Reduced early hypoxic/ischemic brain damage is associated with increased GLT-1 levels in mice expressing mutant (P301L) human tau

Abstract

Mutations in tau proteins are associated with a group of neurodegenerative diseases, termed tauopathies. To investigate whether over-expressing human tau with P301L mutation also affects stroke-induced brain damage, we performed hypoxia/ischemia (H/I) in young adult P301L tau transgenic mice. Surprisingly, brain infarct volume was significantly smaller in transgenic mice compared to wild-type mice 24 h after H/I induction. TUNEL staining also revealed less brain apoptosis in transgenic mice following H/I. H/I resulted in a significant increase in tau fragments generated by caspase activation and a marked decrease in tau phosphorylation at residue T231 in cortex of wild-type but not transgenic mice. Activation of calpain and caspase-3 following H/I was also reduced in transgenic compared to wild-type mice, as reflected by lower levels of the specific spectrin breakdown products generated by calpain or caspase-3. Finally, basal levels of the glial glutamate transporter, GLT-1, were higher in brains of transgenic as compared to wild-type mice. These results support the idea that enhanced levels of GLT-1 in transgenic mice are responsible for reducing H/I-induced brain damage by decreasing extracellular glutamate accumulation and subsequent calpain and caspase activation.

Introduction

Stroke and dementia are leading neurological disorders in the elderly population.
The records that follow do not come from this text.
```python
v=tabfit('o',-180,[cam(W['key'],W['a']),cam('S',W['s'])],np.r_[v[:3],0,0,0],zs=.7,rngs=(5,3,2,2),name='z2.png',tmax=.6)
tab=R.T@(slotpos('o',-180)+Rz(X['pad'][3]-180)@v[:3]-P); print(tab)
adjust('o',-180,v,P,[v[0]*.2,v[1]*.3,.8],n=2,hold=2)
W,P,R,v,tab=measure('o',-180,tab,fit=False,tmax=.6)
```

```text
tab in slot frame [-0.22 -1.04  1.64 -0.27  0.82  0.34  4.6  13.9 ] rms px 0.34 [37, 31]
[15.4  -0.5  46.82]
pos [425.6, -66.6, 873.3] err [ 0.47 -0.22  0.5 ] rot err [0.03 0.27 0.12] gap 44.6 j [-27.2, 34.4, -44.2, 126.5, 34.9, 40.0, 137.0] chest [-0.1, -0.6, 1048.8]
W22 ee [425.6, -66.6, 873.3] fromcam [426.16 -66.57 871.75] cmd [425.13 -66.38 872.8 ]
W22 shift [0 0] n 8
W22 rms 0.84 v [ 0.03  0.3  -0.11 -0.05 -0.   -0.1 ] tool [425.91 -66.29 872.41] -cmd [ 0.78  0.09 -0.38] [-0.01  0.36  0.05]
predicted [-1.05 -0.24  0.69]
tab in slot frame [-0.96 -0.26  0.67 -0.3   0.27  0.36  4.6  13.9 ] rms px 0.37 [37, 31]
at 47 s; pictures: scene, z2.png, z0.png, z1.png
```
Epidemiological studies have revealed a close correlation between ischemia and Alzheimer's disease-(AD) type dementia, as more than half of AD patients exhibit cerebrovascular pathology at autopsy, a coincidence that is more than by chance alone (Kalaria, 2000). Animal studies indicate that cerebral ischemia upregulates the expression of the amyloid precursor protein and enhances the production and accumulation of the amyloid β-peptide in adult rats (Nihashi et al., 2001, Shi et al., 2000). Ischemic insults also affect tau proteins, which are the main components of neurofibrillary tangles, as indicated by a recent study showing that transient cerebral ischemia induces tau hyperphosphorylation in wildtype mice (Wen et al., 2004). However, whether predisposition conditions for AD or for dementia due to tauopathies affect stroke-induced brain damage has not been thouroughly investigated. Recently, a trangenic mouse model (hereafter referred to as P301L tau trangenic mice) overexpressing human tau with a mutation (P301L) found in frontotemporal dementia patients has been developed (Lewis et al., 2000). These mice exhibit neurofibrillary tangles in neurons of amygdala, hypothalamus, brainstem and spinal cord, and pre-tangles in hippocampus and cortex. This trangenic model thus provides a unique opportunity to investigate whether ischemia insults exacerbate tauopathies and whether overexpression of mutant tau affects ischemia-induced brain damage. This study represents the first attempt to answer these questions.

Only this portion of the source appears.